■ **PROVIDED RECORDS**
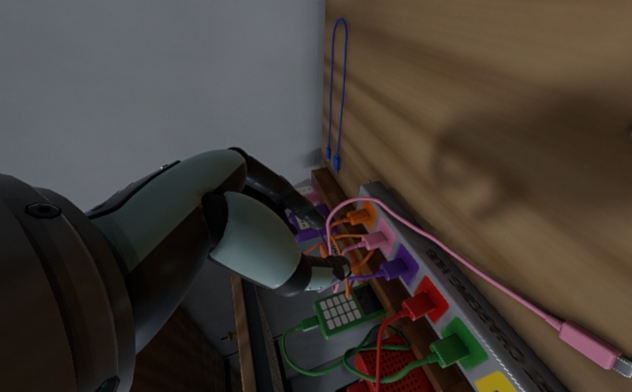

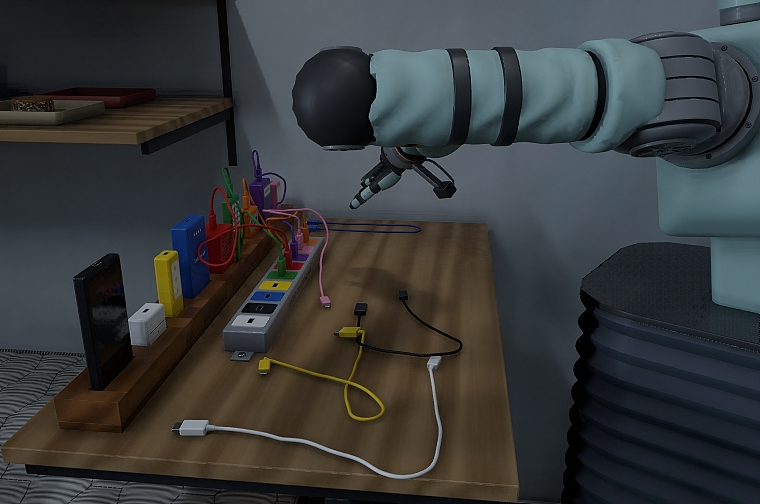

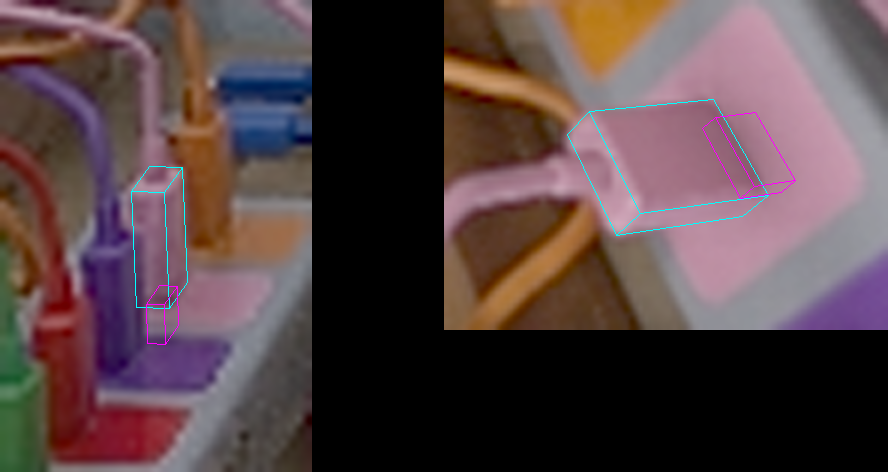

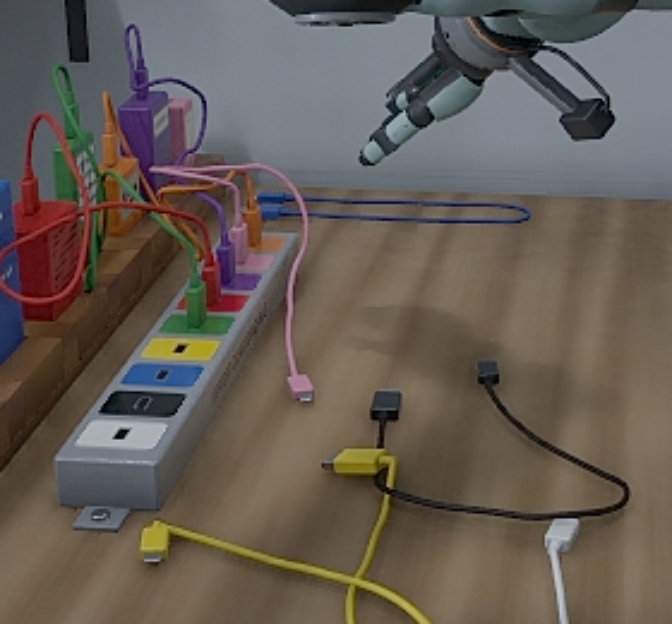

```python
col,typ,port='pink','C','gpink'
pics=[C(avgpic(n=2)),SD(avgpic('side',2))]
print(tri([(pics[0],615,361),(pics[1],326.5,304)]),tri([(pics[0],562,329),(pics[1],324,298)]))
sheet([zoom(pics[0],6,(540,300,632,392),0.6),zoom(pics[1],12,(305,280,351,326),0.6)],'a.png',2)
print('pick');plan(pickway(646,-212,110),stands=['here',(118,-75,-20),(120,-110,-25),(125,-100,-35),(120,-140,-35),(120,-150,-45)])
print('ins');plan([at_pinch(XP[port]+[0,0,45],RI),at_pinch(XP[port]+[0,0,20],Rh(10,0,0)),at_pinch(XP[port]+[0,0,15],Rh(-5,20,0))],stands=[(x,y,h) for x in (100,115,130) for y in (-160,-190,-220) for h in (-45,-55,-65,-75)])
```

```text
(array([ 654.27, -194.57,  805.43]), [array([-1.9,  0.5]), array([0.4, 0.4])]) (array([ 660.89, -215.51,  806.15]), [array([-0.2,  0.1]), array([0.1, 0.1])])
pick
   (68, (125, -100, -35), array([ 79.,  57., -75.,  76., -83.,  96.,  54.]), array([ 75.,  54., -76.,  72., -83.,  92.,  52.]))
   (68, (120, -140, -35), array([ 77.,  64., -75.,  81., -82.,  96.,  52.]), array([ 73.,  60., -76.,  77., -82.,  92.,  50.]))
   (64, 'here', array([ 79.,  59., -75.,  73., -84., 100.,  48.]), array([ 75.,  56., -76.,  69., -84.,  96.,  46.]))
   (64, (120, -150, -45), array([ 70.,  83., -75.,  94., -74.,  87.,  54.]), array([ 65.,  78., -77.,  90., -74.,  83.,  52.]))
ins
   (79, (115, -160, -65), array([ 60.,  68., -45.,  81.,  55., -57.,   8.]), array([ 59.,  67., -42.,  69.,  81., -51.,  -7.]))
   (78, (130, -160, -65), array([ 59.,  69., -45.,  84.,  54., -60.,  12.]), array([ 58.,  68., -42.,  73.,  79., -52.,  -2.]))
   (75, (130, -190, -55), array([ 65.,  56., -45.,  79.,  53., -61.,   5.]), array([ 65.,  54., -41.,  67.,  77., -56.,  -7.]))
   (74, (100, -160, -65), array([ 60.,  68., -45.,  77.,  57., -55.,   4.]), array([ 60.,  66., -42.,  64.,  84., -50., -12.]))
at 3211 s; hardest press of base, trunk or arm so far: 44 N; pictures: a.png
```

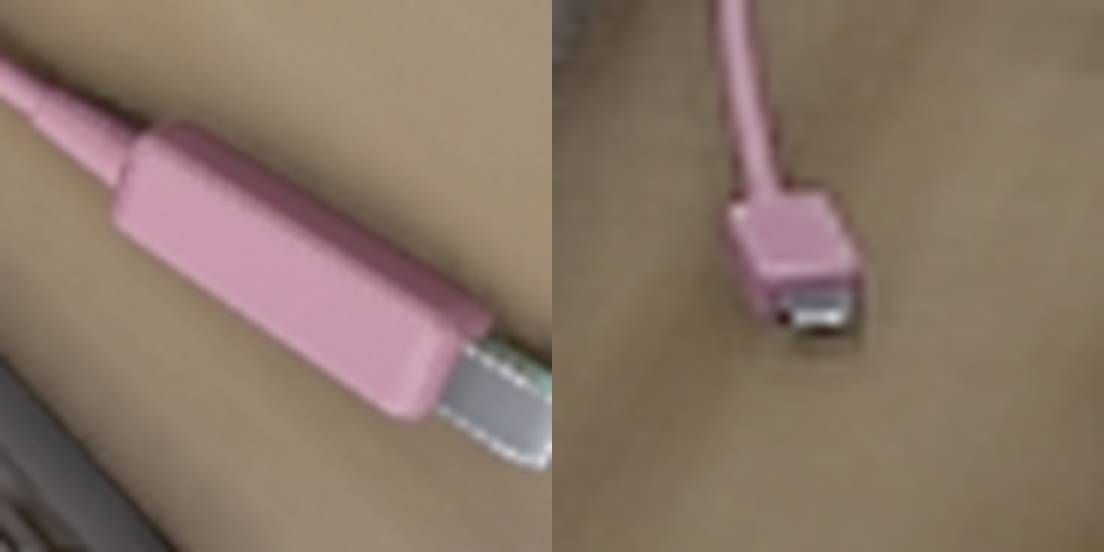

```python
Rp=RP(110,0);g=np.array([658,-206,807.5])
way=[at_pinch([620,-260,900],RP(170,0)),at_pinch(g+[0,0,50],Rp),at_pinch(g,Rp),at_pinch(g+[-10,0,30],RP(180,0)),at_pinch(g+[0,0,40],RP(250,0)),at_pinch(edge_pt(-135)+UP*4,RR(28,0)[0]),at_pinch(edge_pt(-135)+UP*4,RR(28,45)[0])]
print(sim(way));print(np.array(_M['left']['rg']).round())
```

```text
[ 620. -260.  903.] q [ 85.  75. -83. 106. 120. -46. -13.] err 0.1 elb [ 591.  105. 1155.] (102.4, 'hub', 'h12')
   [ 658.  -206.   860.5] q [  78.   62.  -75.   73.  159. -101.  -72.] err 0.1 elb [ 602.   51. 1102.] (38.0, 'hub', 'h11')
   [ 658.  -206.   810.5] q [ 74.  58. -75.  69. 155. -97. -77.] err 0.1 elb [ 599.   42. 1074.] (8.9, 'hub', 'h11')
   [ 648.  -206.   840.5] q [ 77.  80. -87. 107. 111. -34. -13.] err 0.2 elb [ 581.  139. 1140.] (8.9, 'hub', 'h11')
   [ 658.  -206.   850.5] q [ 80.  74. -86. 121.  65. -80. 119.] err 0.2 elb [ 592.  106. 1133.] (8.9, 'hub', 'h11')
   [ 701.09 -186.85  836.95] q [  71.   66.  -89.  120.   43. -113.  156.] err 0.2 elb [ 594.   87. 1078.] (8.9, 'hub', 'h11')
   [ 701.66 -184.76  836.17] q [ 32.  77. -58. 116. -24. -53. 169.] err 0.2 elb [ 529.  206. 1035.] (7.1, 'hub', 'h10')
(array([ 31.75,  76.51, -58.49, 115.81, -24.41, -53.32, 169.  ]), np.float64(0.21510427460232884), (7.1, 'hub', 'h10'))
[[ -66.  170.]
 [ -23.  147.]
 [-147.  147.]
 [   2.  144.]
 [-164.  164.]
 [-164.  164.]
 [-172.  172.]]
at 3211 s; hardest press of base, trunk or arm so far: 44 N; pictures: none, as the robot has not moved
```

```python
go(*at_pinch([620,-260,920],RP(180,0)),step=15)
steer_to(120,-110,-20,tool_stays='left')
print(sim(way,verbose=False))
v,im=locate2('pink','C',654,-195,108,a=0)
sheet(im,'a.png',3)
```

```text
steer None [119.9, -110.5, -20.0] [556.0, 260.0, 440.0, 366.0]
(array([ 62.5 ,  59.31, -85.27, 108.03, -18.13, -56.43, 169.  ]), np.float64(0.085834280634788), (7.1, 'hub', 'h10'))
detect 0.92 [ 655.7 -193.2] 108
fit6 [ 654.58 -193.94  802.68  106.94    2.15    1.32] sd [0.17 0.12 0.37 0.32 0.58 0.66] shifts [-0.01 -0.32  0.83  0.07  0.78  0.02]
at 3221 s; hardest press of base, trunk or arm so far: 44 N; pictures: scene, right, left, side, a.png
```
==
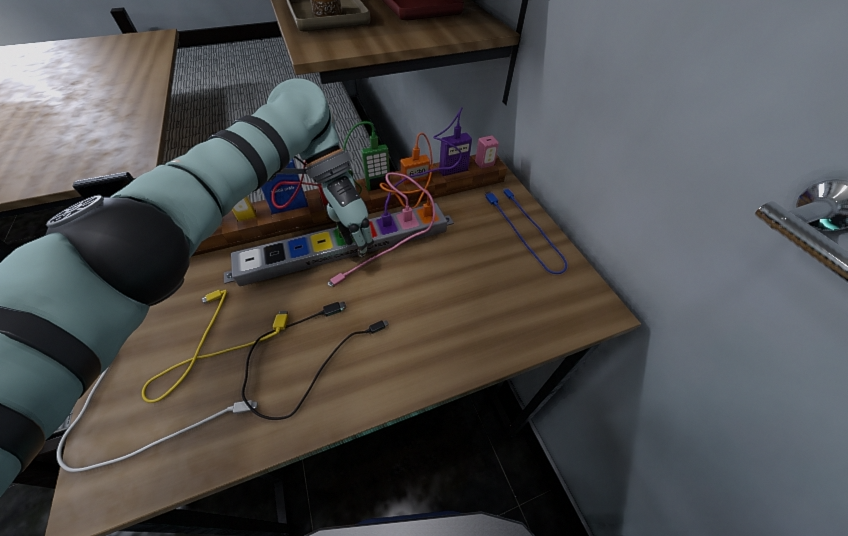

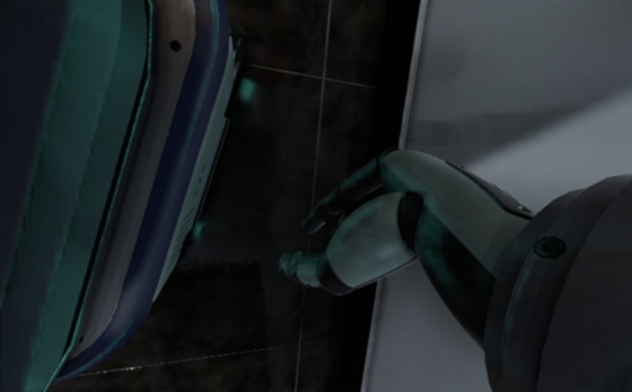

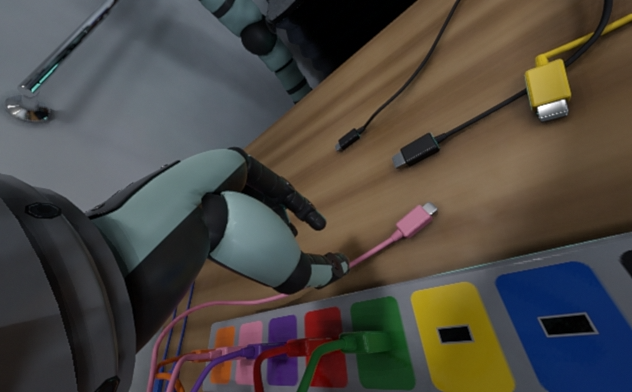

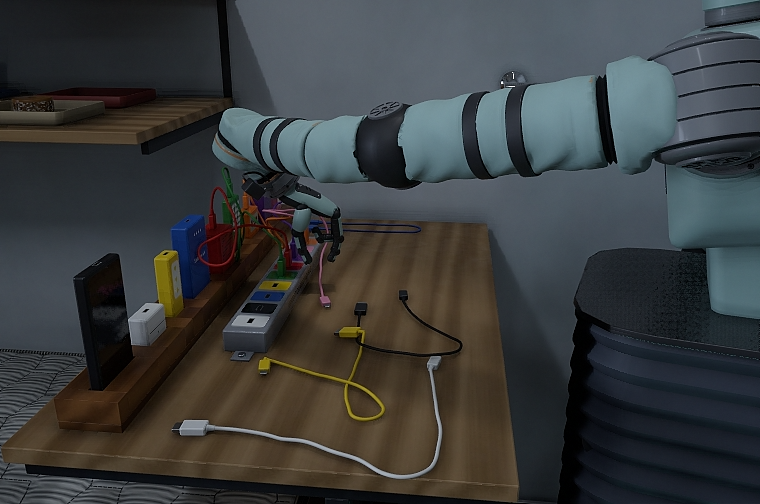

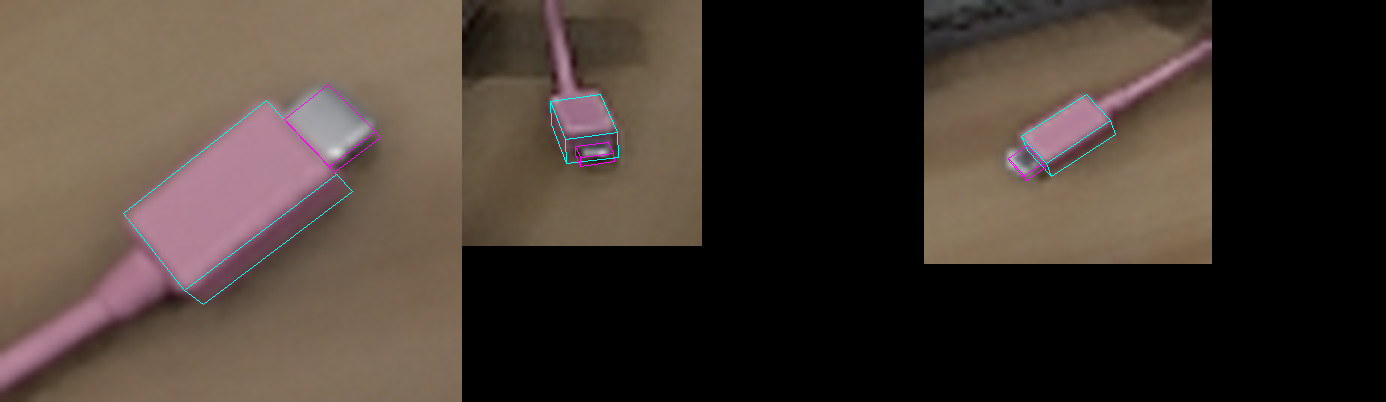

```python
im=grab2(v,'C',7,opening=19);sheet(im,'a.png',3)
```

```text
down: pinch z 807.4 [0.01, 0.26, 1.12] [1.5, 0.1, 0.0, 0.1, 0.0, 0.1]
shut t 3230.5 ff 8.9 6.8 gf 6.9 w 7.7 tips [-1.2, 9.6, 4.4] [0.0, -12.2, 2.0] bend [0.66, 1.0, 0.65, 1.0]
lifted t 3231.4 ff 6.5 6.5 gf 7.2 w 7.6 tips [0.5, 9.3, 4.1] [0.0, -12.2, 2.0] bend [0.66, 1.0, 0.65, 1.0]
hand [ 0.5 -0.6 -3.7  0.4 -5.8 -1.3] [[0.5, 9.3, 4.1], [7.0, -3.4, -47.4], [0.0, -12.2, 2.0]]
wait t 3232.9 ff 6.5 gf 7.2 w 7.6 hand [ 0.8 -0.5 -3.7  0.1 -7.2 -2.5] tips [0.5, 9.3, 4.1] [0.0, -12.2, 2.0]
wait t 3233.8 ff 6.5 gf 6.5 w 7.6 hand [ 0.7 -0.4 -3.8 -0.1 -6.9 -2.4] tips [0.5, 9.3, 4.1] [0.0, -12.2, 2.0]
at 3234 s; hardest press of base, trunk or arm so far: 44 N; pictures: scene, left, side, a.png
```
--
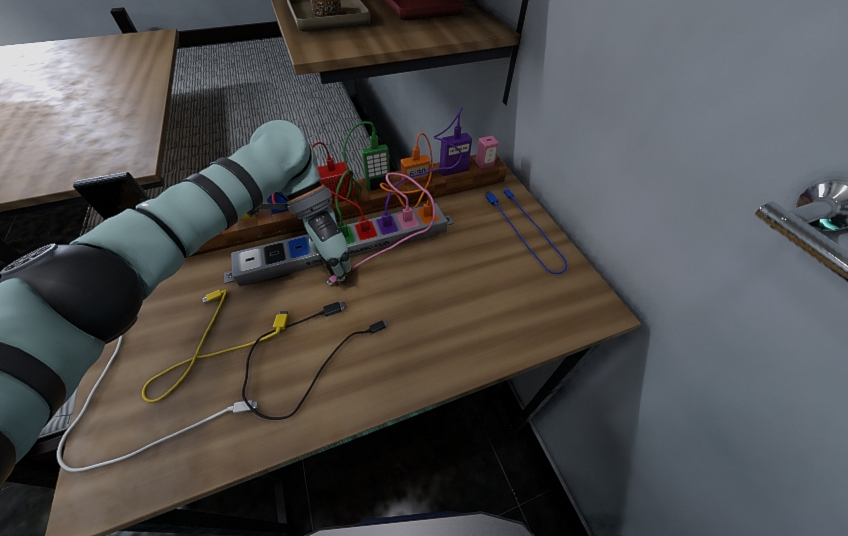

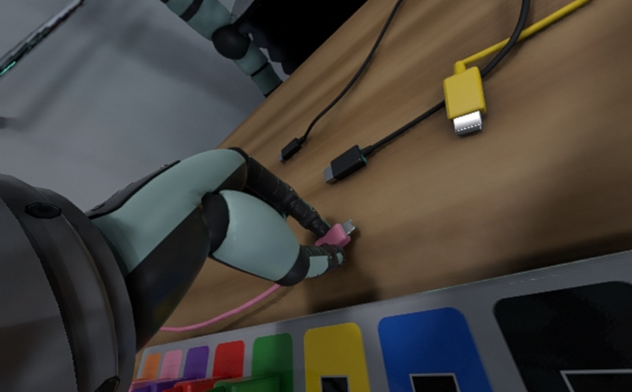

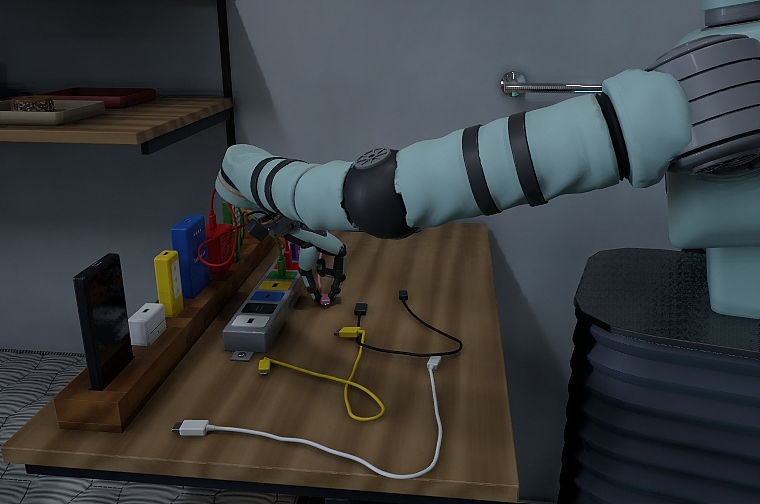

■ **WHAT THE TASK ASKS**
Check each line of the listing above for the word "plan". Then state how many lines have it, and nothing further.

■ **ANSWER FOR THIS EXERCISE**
2